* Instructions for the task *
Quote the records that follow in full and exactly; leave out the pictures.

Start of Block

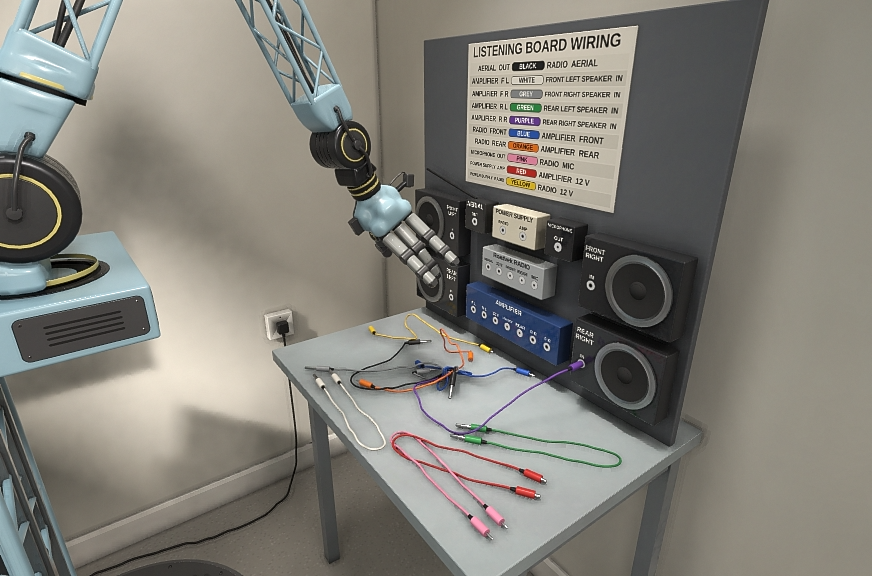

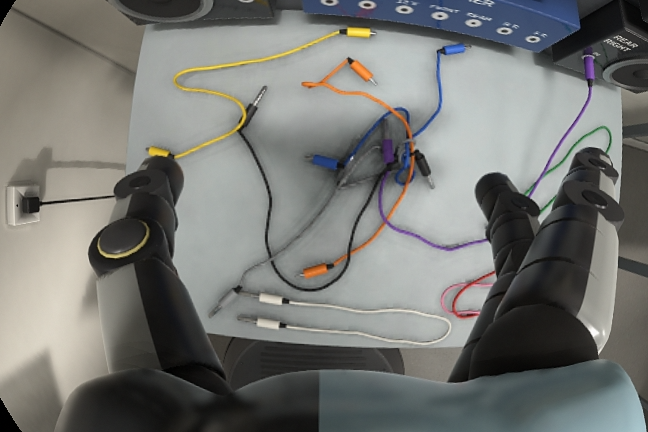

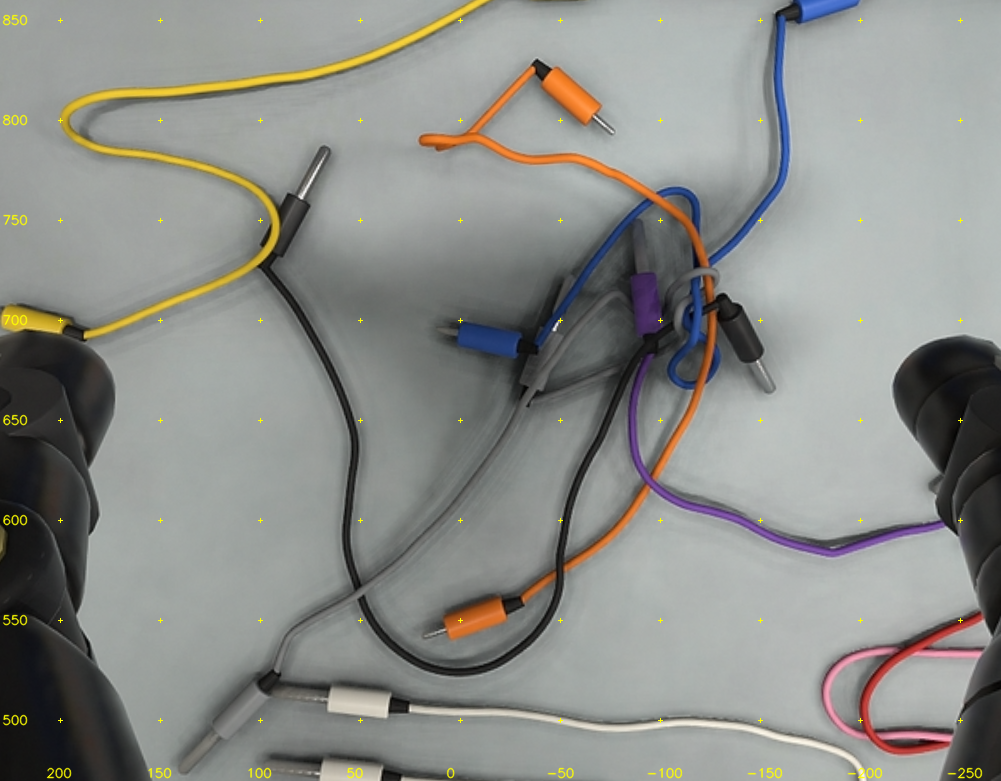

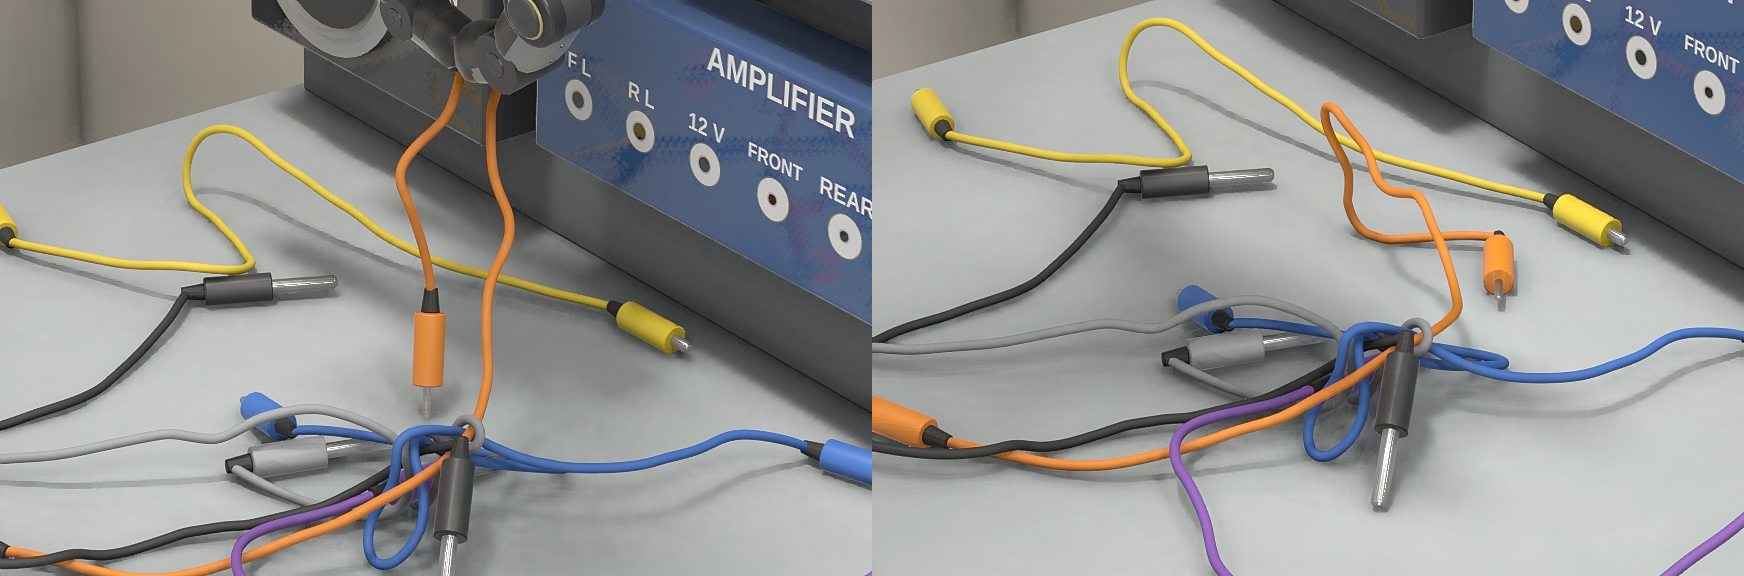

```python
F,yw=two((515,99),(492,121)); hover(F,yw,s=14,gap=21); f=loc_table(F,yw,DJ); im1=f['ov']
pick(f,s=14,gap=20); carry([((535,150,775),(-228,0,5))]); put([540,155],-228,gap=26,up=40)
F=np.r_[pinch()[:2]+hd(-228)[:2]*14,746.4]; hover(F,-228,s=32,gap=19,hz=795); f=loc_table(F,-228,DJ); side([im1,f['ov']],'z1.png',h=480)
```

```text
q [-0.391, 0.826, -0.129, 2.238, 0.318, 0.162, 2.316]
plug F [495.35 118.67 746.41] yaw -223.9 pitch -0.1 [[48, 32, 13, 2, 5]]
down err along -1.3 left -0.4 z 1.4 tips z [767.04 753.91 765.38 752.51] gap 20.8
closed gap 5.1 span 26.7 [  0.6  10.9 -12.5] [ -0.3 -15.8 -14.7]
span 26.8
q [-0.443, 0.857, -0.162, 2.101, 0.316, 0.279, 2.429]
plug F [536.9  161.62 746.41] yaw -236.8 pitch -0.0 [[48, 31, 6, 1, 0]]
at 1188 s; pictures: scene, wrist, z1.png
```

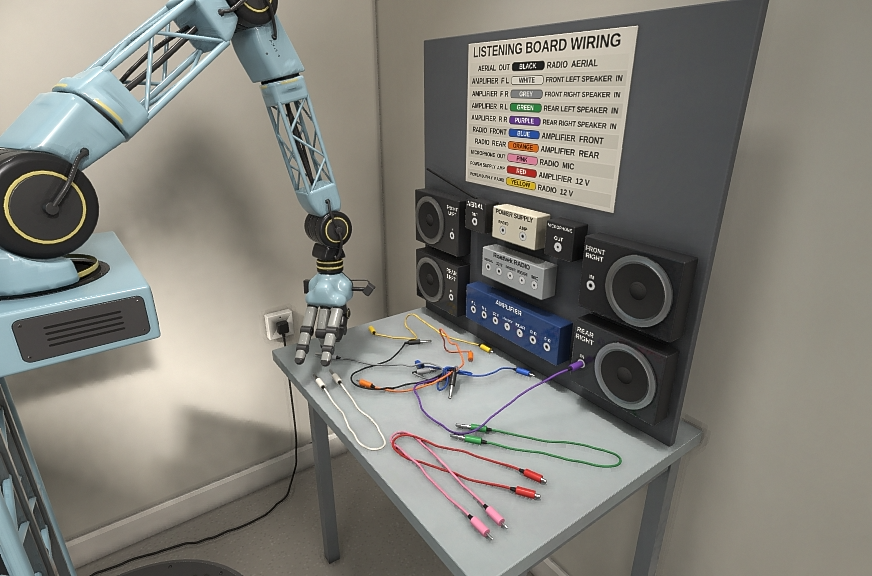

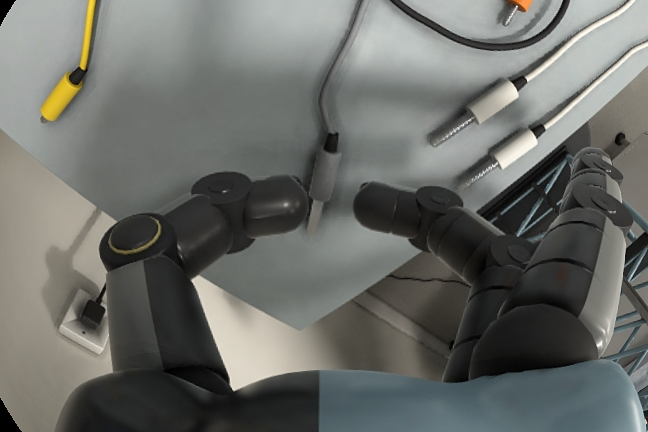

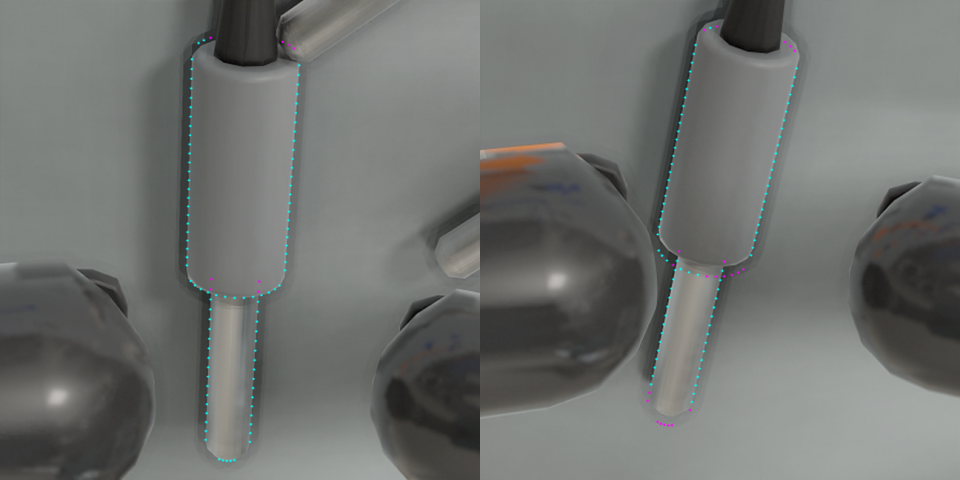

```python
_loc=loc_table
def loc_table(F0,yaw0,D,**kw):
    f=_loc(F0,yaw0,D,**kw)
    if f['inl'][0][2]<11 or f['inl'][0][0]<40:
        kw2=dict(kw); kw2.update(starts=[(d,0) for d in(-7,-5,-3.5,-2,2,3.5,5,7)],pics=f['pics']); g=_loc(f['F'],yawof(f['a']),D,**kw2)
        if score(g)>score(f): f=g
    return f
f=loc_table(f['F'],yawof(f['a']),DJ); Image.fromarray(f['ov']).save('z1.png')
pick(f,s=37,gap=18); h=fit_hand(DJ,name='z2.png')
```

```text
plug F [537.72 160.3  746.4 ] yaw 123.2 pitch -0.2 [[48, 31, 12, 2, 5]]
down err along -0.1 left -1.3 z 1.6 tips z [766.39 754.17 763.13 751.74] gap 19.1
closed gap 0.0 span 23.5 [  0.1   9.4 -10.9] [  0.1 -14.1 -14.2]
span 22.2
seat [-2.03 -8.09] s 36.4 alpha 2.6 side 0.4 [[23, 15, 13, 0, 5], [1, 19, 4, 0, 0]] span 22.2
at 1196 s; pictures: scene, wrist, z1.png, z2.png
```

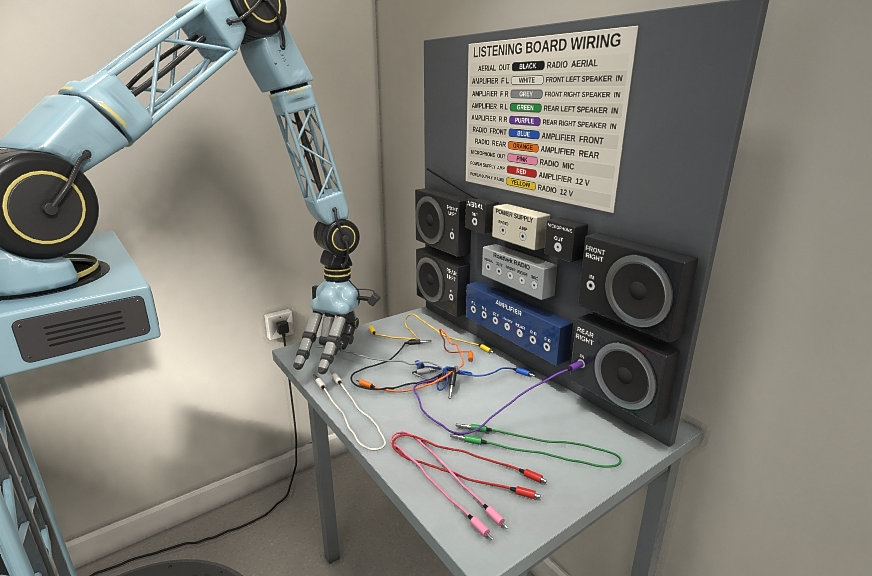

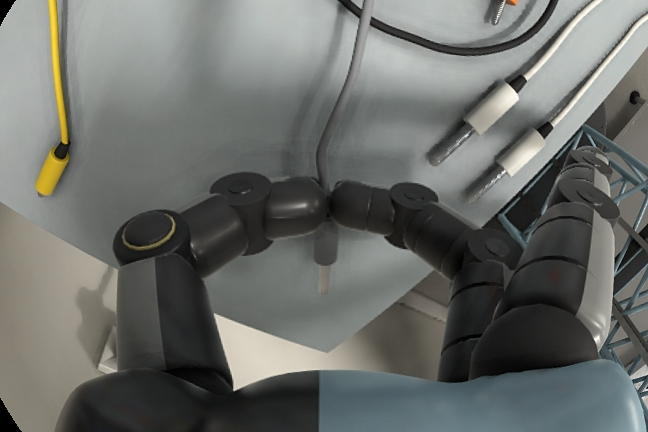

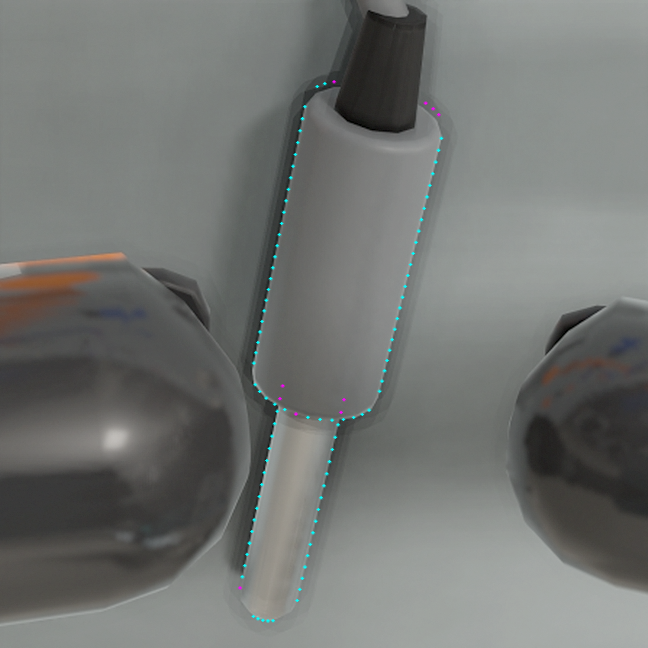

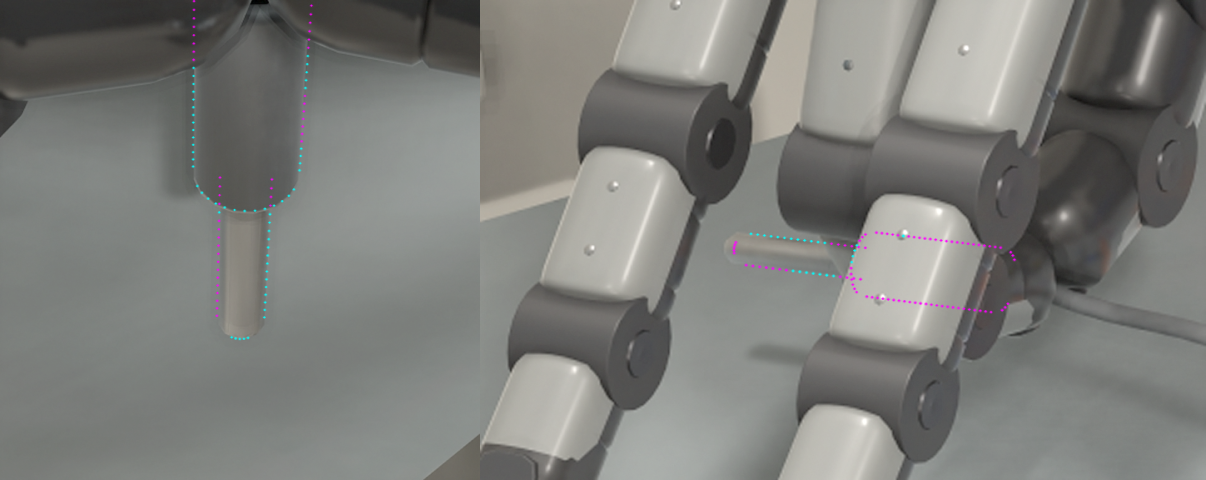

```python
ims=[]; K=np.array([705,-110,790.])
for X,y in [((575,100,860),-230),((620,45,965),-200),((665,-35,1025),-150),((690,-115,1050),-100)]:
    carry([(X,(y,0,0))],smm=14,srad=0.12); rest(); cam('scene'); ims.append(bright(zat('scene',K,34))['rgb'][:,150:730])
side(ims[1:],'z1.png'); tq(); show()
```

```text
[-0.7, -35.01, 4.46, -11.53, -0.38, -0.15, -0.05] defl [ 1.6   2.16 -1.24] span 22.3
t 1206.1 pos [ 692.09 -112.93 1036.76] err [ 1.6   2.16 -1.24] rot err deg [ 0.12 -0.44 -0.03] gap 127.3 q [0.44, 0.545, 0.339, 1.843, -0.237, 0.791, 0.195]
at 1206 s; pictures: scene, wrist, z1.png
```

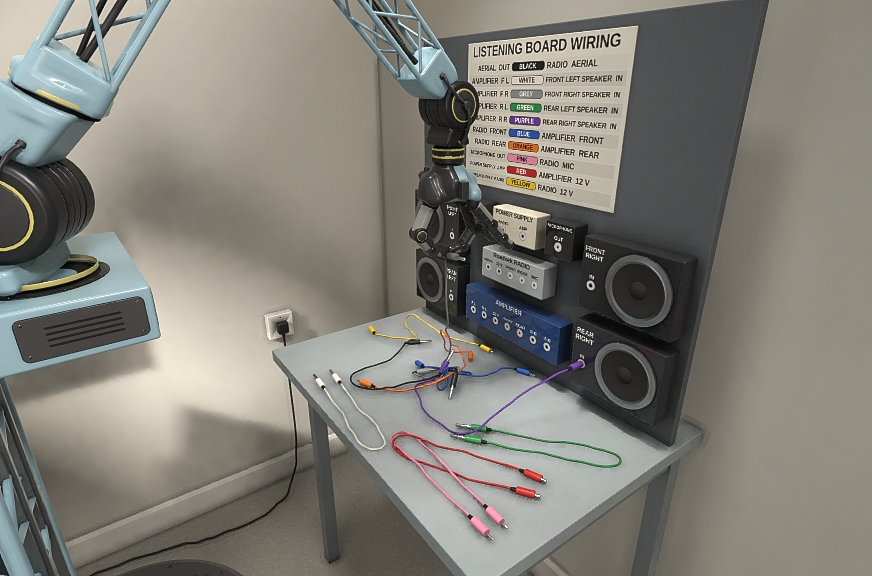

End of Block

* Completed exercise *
```python
F,yw=two((515,99),(492,121)); hover(F,yw,s=14,gap=21); f=loc_table(F,yw,DJ); im1=f['ov']
pick(f,s=14,gap=20); carry([((535,150,775),(-228,0,5))]); put([540,155],-228,gap=26,up=40)
F=np.r_[pinch()[:2]+hd(-228)[:2]*14,746.4]; hover(F,-228,s=32,gap=19,hz=795); f=loc_table(F,-228,DJ); side([im1,f['ov']],'z1.png',h=480)
```

```text
q [-0.391, 0.826, -0.129, 2.238, 0.318, 0.162, 2.316]
plug F [495.35 118.67 746.41] yaw -223.9 pitch -0.1 [[48, 32, 13, 2, 5]]
down err along -1.3 left -0.4 z 1.4 tips z [767.04 753.91 765.38 752.51] gap 20.8
closed gap 5.1 span 26.7 [  0.6  10.9 -12.5] [ -0.3 -15.8 -14.7]
span 26.8
q [-0.443, 0.857, -0.162, 2.101, 0.316, 0.279, 2.429]
plug F [536.9  161.62 746.41] yaw -236.8 pitch -0.0 [[48, 31, 6, 1, 0]]
at 1188 s; pictures: scene, wrist, z1.png
```




```python
_loc=loc_table
def loc_table(F0,yaw0,D,**kw):
    f=_loc(F0,yaw0,D,**kw)
    if f['inl'][0][2]<11 or f['inl'][0][0]<40:
        kw2=dict(kw); kw2.update(starts=[(d,0) for d in(-7,-5,-3.5,-2,2,3.5,5,7)],pics=f['pics']); g=_loc(f['F'],yawof(f['a']),D,**kw2)
        if score(g)>score(f): f=g
    return f
f=loc_table(f['F'],yawof(f['a']),DJ); Image.fromarray(f['ov']).save('z1.png')
pick(f,s=37,gap=18); h=fit_hand(DJ,name='z2.png')
```

```text
plug F [537.72 160.3  746.4 ] yaw 123.2 pitch -0.2 [[48, 31, 12, 2, 5]]
down err along -0.1 left -1.3 z 1.6 tips z [766.39 754.17 763.13 751.74] gap 19.1
closed gap 0.0 span 23.5 [  0.1   9.4 -10.9] [  0.1 -14.1 -14.2]
span 22.2
seat [-2.03 -8.09] s 36.4 alpha 2.6 side 0.4 [[23, 15, 13, 0, 5], [1, 19, 4, 0, 0]] span 22.2
at 1196 s; pictures: scene, wrist, z1.png, z2.png
```





```python
ims=[]; K=np.array([705,-110,790.])
for X,y in [((575,100,860),-230),((620,45,965),-200),((665,-35,1025),-150),((690,-115,1050),-100)]:
    carry([(X,(y,0,0))],smm=14,srad=0.12); rest(); cam('scene'); ims.append(bright(zat('scene',K,34))['rgb'][:,150:730])
side(ims[1:],'z1.png'); tq(); show()
```

```text
[-0.7, -35.01, 4.46, -11.53, -0.38, -0.15, -0.05] defl [ 1.6   2.16 -1.24] span 22.3
t 1206.1 pos [ 692.09 -112.93 1036.76] err [ 1.6   2.16 -1.24] rot err deg [ 0.12 -0.44 -0.03] gap 127.3 q [0.44, 0.545, 0.339, 1.843, -0.237, 0.791, 0.195]
at 1206 s; pictures: scene, wrist, z1.png
```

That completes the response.